Su celular recibe notificaciones cuando un miembro de la comunidad requiere su servicio: revisa adjudicaciones y determina qué le corresponde a cada quien. Así se ha ganado el respeto, la autoridad y la confianza. Su objetivo es el servicio, nunca el poder.

Su vida es una dualidad; mantiene su tiempo muy ocupado. Como dice Lina Tauta: ¨Si no está en la iglesia, está en el resguardo, o viceversa¨. Su jefe, Jorge Enrique Monroy, arquitecto de la iglesia, confesó: ¨Es una versión mejorada de lo que es un indio muisca en este momento, con responsabilidades y costumbres¨. Según Lina, siempre lo ha visto untarse las manos para ayudar, tanto en parroquias como en el resguardo. Incluso si ayudar implica quemarse los brazos por evitar que una olla de ajiaco se volcara. En el ¨ajiacatón¨, la celebración para compartir la sopa hecha de papa amarilla, realizada cada año, estaba Pablo avivando el fuego. Por poco se volca el ajiaco y, muy asustado, sostuvo las ollas con un tubo hirviendo hasta que se le 'achicharró' el cuero de la mano. Pablo mencionaba que para curarse usó cremas naturistas, su cura fue la sábila y el sulfato de plata.
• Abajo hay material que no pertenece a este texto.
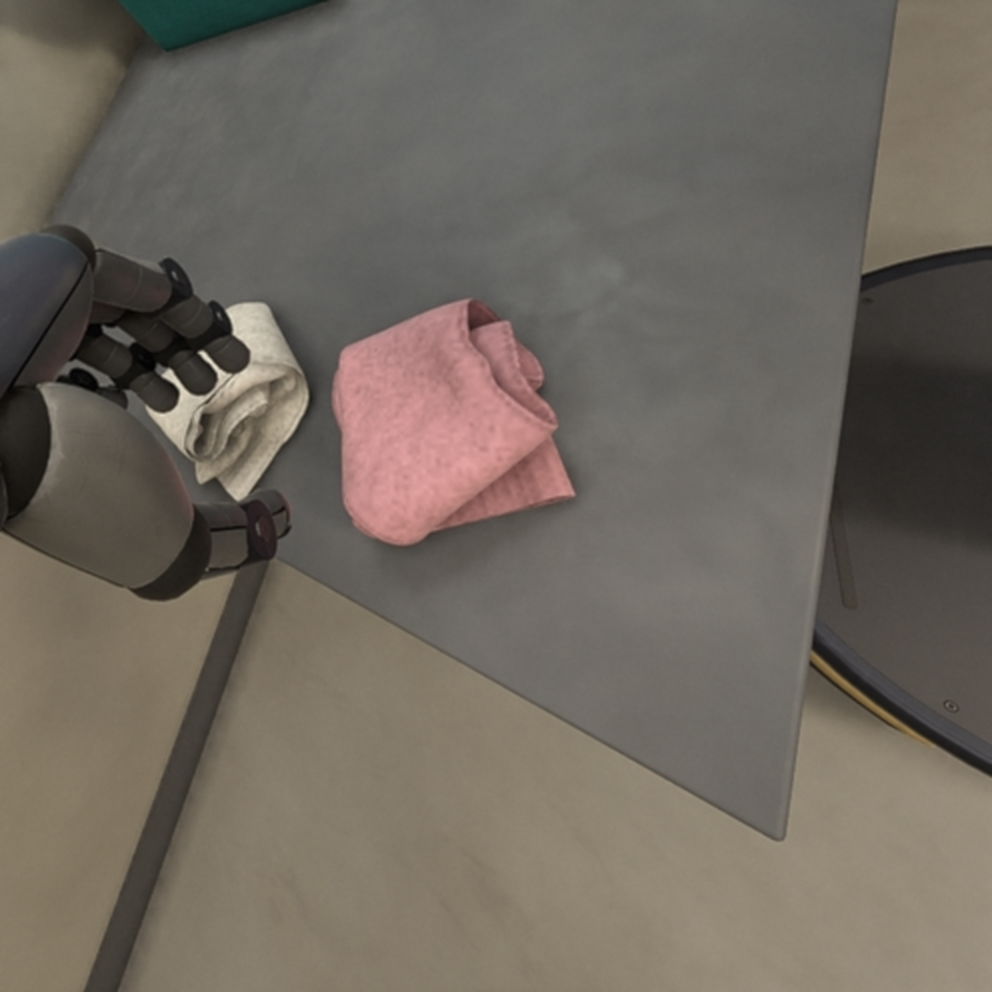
Nació siendo indígena, pero le inculcaron la religión católica, y esa crianza lo ha definido. “Una cosa es la religión y otra cosa es lo indígena. Yo crecí con ambas y no me avergüenzo de ninguna”, sostiene. Es un hombre dispuesto a ayudar, no sabe decir que no, es complaciente. Para Lina, él no se da el tiempo que requiere personalmente. Gracias a Pablo, Lina pudo entrar a la universidad, fue el único que la apoyó.

Pablo es una persona de palabra. Para él, lo más valioso que tiene una persona es ser confiable y honesto. El arquitecto Jorge comentó que ¨su palabra es como un contrato. Si él me dice que va a hacer algo, lo hace. Y cuando dice no, es un no que cumple¨. Se mantiene fiel a su criterio.
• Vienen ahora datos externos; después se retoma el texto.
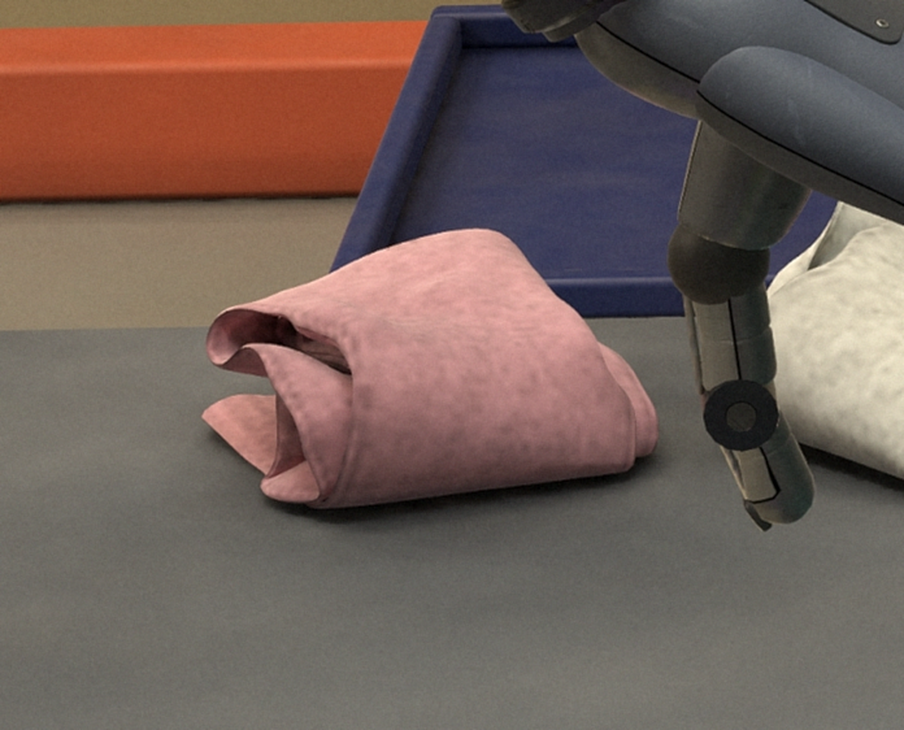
Terminando la quinta, subiendo por toda la montaña, en un camino semi destapado, y lleno de vegetación, están los templos del resguardo. Cerca de uno, Pablo reflexionó diciendo: ¨mis dioses me hablan en la tierra, pero mi fe me sostiene en la cruz”. Demostró una faceta íntima por medio de sus palabras, hay coherencia entre lo que predica y lo que hace. Su rol es mantener a dos comunidades, de las que está proporcionalmente creado. Sostiene la iglesia, sostiene el resguardo.
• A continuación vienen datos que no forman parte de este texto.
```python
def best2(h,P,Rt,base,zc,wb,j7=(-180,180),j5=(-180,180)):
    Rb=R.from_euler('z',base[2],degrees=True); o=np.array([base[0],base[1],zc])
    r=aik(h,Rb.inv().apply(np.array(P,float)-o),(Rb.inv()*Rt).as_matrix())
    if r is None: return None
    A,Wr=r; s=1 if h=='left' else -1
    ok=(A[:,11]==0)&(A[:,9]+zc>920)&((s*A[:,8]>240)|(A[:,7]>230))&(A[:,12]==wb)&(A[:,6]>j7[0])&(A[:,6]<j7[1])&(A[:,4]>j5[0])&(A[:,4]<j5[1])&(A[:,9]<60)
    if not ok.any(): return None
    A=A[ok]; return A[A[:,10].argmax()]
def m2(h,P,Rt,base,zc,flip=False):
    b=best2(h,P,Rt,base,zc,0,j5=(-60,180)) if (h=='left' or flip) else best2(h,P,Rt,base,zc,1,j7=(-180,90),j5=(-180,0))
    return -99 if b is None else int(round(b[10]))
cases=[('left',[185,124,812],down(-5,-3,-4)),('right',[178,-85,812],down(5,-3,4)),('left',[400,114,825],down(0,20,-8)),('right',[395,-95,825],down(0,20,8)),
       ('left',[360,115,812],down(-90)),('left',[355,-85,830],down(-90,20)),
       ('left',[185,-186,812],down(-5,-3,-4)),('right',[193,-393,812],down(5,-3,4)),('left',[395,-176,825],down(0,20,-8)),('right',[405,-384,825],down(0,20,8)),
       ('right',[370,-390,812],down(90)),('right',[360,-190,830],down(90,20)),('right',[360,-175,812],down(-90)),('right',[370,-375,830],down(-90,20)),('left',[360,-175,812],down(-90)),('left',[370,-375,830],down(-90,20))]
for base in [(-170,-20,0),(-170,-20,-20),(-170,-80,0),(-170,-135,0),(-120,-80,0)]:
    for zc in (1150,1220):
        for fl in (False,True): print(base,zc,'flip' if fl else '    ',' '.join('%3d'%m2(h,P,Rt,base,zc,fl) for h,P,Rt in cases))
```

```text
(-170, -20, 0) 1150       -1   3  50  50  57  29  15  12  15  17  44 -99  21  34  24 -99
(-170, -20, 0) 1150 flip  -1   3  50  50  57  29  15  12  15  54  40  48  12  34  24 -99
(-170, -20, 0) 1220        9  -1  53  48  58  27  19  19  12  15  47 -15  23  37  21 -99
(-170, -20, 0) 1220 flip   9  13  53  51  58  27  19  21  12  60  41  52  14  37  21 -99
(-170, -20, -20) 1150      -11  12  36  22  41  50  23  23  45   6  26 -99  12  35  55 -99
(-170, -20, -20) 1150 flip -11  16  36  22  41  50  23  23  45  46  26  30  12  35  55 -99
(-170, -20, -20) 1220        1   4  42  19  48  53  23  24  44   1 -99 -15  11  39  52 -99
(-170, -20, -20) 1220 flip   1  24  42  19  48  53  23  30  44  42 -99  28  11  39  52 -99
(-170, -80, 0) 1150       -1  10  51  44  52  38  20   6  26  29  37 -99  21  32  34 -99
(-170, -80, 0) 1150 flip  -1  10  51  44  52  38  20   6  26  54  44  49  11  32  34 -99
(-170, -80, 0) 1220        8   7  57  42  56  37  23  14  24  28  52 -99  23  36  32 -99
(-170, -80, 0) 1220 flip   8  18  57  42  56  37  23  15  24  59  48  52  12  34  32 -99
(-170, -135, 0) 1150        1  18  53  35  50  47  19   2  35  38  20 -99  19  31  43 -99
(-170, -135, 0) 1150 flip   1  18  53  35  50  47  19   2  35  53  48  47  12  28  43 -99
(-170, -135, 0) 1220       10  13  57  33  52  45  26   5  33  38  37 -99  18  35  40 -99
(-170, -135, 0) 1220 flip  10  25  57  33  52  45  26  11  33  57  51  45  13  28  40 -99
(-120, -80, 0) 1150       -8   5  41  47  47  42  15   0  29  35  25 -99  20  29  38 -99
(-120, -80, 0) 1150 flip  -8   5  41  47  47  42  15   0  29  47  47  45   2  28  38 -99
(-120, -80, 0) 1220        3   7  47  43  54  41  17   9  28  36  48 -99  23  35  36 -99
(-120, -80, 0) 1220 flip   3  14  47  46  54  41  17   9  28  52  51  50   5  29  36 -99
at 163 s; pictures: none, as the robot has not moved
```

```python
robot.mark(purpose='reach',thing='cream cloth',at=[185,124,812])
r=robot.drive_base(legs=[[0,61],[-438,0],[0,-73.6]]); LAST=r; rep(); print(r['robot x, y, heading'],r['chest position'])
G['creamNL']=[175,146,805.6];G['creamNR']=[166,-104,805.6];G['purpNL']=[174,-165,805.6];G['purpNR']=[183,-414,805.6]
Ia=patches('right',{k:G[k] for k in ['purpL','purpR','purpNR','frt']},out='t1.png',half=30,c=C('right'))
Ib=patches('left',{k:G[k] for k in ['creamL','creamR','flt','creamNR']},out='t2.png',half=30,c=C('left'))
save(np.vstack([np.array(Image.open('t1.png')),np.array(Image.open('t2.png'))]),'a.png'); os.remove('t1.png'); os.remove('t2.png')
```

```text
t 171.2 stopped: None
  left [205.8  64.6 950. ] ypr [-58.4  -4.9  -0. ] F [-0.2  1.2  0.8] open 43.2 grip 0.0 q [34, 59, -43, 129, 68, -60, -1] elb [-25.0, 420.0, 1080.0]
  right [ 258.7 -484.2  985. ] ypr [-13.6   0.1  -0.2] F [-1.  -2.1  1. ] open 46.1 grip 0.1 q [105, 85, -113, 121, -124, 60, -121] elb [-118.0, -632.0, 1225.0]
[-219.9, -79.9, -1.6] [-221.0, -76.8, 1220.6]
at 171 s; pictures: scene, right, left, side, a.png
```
Los días de Pablo pasan rápido entre sus responsabilidades. Vive solo, pues sus padres fallecieron hace más de 15 años. Como narraba Jorge Monroy, ¨Pablito es una persona servicial que en todos los bazares de la iglesia está dispuesto a servir a ningún costo. Él no cobra nada por su servicio¨. No fue hasta que la parroquia tuvo presupuesto cuando comenzó a recibir un pago; antes, todo era voluntad y vocación.

Hoy, Juan Pablo Tauta Segura dedica su vida a ese equilibrio que ha encontrado. ¨Soy ambas cosas, y así está bien¨, afirma con su mano en el pecho, las pupilas dilatadas y la voz menos tensa. Ser muisca y católico es su centro. Sus manos gastadas de tanto trabajar, su gorra desteñida del resguardo con letras rojas y verdes, sus botas embarradas y la pechera con espacio limitado para el celular, son los símbolos que lo representan.